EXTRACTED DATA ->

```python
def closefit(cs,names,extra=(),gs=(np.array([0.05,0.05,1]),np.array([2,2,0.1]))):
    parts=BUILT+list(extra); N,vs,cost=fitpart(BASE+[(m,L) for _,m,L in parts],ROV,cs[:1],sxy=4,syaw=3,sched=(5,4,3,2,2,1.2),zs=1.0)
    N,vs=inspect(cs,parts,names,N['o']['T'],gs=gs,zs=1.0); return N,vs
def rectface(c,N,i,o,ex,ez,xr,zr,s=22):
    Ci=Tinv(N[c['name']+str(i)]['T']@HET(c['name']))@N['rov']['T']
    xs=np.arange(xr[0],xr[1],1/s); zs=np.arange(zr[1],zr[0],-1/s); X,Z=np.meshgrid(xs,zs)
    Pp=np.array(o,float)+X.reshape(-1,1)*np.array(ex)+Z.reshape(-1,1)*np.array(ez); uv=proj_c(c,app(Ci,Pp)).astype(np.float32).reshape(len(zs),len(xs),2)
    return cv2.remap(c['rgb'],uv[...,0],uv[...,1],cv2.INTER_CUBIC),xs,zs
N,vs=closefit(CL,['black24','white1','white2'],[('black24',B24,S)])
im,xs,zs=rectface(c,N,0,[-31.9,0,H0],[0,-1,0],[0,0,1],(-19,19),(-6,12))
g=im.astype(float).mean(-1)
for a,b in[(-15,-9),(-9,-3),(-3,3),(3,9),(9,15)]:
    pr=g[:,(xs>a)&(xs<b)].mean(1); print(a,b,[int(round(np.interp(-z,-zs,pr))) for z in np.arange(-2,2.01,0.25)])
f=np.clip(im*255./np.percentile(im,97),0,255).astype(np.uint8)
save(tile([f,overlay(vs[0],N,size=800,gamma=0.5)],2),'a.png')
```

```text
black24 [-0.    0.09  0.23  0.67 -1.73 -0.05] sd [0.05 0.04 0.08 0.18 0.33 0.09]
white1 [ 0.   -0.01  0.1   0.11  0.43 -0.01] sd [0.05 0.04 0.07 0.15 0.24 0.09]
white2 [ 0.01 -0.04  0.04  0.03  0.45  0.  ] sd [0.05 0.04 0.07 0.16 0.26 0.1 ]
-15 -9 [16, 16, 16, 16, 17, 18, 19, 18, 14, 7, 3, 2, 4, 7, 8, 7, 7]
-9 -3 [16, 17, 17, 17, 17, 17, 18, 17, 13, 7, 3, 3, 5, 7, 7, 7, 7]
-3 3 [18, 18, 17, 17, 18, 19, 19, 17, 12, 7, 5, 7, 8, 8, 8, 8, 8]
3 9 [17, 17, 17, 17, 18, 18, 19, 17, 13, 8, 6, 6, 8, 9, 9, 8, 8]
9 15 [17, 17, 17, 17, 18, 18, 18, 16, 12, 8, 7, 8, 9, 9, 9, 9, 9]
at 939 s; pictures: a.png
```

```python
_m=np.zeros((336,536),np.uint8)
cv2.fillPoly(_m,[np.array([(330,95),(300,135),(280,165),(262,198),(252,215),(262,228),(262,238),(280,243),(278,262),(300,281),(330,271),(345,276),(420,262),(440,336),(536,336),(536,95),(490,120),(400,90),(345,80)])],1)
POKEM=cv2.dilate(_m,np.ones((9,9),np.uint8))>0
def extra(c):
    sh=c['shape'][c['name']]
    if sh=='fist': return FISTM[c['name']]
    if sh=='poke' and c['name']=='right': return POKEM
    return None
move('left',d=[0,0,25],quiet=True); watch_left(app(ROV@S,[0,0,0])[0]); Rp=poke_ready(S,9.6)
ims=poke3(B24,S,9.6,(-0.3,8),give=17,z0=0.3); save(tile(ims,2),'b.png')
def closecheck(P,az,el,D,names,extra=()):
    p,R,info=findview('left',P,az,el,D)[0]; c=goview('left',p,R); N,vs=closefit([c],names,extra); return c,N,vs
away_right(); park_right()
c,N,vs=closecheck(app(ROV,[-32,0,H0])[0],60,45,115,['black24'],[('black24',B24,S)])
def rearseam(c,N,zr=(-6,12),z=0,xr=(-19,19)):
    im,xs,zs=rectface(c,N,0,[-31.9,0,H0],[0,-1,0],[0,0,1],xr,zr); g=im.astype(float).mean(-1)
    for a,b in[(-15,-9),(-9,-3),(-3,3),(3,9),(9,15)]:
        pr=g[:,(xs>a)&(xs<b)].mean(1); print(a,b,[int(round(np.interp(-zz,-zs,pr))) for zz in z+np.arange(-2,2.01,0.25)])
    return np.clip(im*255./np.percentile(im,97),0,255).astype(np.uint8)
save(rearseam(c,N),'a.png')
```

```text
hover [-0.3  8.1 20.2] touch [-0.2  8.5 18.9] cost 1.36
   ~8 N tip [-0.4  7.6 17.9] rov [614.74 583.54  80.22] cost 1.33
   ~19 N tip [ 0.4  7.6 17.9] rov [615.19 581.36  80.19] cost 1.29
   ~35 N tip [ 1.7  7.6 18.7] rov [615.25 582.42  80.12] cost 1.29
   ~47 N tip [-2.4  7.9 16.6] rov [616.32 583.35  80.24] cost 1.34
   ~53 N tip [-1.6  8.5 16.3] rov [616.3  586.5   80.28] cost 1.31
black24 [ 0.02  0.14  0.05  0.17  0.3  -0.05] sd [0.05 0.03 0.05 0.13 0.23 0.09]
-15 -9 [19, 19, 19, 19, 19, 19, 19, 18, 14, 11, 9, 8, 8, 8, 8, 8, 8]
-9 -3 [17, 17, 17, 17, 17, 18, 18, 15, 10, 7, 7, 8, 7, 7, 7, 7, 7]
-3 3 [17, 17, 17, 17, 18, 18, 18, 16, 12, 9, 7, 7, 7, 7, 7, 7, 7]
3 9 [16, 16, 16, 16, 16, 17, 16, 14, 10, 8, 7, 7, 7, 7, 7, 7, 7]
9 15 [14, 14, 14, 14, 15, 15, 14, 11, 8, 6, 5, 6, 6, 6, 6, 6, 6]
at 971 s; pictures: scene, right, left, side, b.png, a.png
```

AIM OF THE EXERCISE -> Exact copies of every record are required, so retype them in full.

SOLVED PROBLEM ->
```python
def closefit(cs,names,extra=(),gs=(np.array([0.05,0.05,1]),np.array([2,2,0.1]))):
    parts=BUILT+list(extra); N,vs,cost=fitpart(BASE+[(m,L) for _,m,L in parts],ROV,cs[:1],sxy=4,syaw=3,sched=(5,4,3,2,2,1.2),zs=1.0)
    N,vs=inspect(cs,parts,names,N['o']['T'],gs=gs,zs=1.0); return N,vs
def rectface(c,N,i,o,ex,ez,xr,zr,s=22):
    Ci=Tinv(N[c['name']+str(i)]['T']@HET(c['name']))@N['rov']['T']
    xs=np.arange(xr[0],xr[1],1/s); zs=np.arange(zr[1],zr[0],-1/s); X,Z=np.meshgrid(xs,zs)
    Pp=np.array(o,float)+X.reshape(-1,1)*np.array(ex)+Z.reshape(-1,1)*np.array(ez); uv=proj_c(c,app(Ci,Pp)).astype(np.float32).reshape(len(zs),len(xs),2)
    return cv2.remap(c['rgb'],uv[...,0],uv[...,1],cv2.INTER_CUBIC),xs,zs
N,vs=closefit(CL,['black24','white1','white2'],[('black24',B24,S)])
im,xs,zs=rectface(c,N,0,[-31.9,0,H0],[0,-1,0],[0,0,1],(-19,19),(-6,12))
g=im.astype(float).mean(-1)
for a,b in[(-15,-9),(-9,-3),(-3,3),(3,9),(9,15)]:
    pr=g[:,(xs>a)&(xs<b)].mean(1); print(a,b,[int(round(np.interp(-z,-zs,pr))) for z in np.arange(-2,2.01,0.25)])
f=np.clip(im*255./np.percentile(im,97),0,255).astype(np.uint8)
save(tile([f,overlay(vs[0],N,size=800,gamma=0.5)],2),'a.png')
```

```text
black24 [-0.    0.09  0.23  0.67 -1.73 -0.05] sd [0.05 0.04 0.08 0.18 0.33 0.09]
white1 [ 0.   -0.01  0.1   0.11  0.43 -0.01] sd [0.05 0.04 0.07 0.15 0.24 0.09]
white2 [ 0.01 -0.04  0.04  0.03  0.45  0.  ] sd [0.05 0.04 0.07 0.16 0.26 0.1 ]
-15 -9 [16, 16, 16, 16, 17, 18, 19, 18, 14, 7, 3, 2, 4, 7, 8, 7, 7]
-9 -3 [16, 17, 17, 17, 17, 17, 18, 17, 13, 7, 3, 3, 5, 7, 7, 7, 7]
-3 3 [18, 18, 17, 17, 18, 19, 19, 17, 12, 7, 5, 7, 8, 8, 8, 8, 8]
3 9 [17, 17, 17, 17, 18, 18, 19, 17, 13, 8, 6, 6, 8, 9, 9, 8, 8]
9 15 [17, 17, 17, 17, 18, 18, 18, 16, 12, 8, 7, 8, 9, 9, 9, 9, 9]
at 939 s; pictures: a.png
```

```python
_m=np.zeros((336,536),np.uint8)
cv2.fillPoly(_m,[np.array([(330,95),(300,135),(280,165),(262,198),(252,215),(262,228),(262,238),(280,243),(278,262),(300,281),(330,271),(345,276),(420,262),(440,336),(536,336),(536,95),(490,120),(400,90),(345,80)])],1)
POKEM=cv2.dilate(_m,np.ones((9,9),np.uint8))>0
def extra(c):
    sh=c['shape'][c['name']]
    if sh=='fist': return FISTM[c['name']]
    if sh=='poke' and c['name']=='right': return POKEM
    return None
move('left',d=[0,0,25],quiet=True); watch_left(app(ROV@S,[0,0,0])[0]); Rp=poke_ready(S,9.6)
ims=poke3(B24,S,9.6,(-0.3,8),give=17,z0=0.3); save(tile(ims,2),'b.png')
def closecheck(P,az,el,D,names,extra=()):
    p,R,info=findview('left',P,az,el,D)[0]; c=goview('left',p,R); N,vs=closefit([c],names,extra); return c,N,vs
away_right(); park_right()
c,N,vs=closecheck(app(ROV,[-32,0,H0])[0],60,45,115,['black24'],[('black24',B24,S)])
def rearseam(c,N,zr=(-6,12),z=0,xr=(-19,19)):
    im,xs,zs=rectface(c,N,0,[-31.9,0,H0],[0,-1,0],[0,0,1],xr,zr); g=im.astype(float).mean(-1)
    for a,b in[(-15,-9),(-9,-3),(-3,3),(3,9),(9,15)]:
        pr=g[:,(xs>a)&(xs<b)].mean(1); print(a,b,[int(round(np.interp(-zz,-zs,pr))) for zz in z+np.arange(-2,2.01,0.25)])
    return np.clip(im*255./np.percentile(im,97),0,255).astype(np.uint8)
save(rearseam(c,N),'a.png')
```

```text
hover [-0.3  8.1 20.2] touch [-0.2  8.5 18.9] cost 1.36
   ~8 N tip [-0.4  7.6 17.9] rov [614.74 583.54  80.22] cost 1.33
   ~19 N tip [ 0.4  7.6 17.9] rov [615.19 581.36  80.19] cost 1.29
   ~35 N tip [ 1.7  7.6 18.7] rov [615.25 582.42  80.12] cost 1.29
   ~47 N tip [-2.4  7.9 16.6] rov [616.32 583.35  80.24] cost 1.34
   ~53 N tip [-1.6  8.5 16.3] rov [616.3  586.5   80.28] cost 1.31
black24 [ 0.02  0.14  0.05  0.17  0.3  -0.05] sd [0.05 0.03 0.05 0.13 0.23 0.09]
-15 -9 [19, 19, 19, 19, 19, 19, 19, 18, 14, 11, 9, 8, 8, 8, 8, 8, 8]
-9 -3 [17, 17, 17, 17, 17, 18, 18, 15, 10, 7, 7, 8, 7, 7, 7, 7, 7]
-3 3 [17, 17, 17, 17, 18, 18, 18, 16, 12, 9, 7, 7, 7, 7, 7, 7, 7]
3 9 [16, 16, 16, 16, 16, 17, 16, 14, 10, 8, 7, 7, 7, 7, 7, 7, 7]
9 15 [14, 14, 14, 14, 15, 15, 14, 11, 8, 6, 5, 6, 6, 6, 6, 6, 6]
at 971 s; pictures: scene, right, left, side, b.png, a.png
```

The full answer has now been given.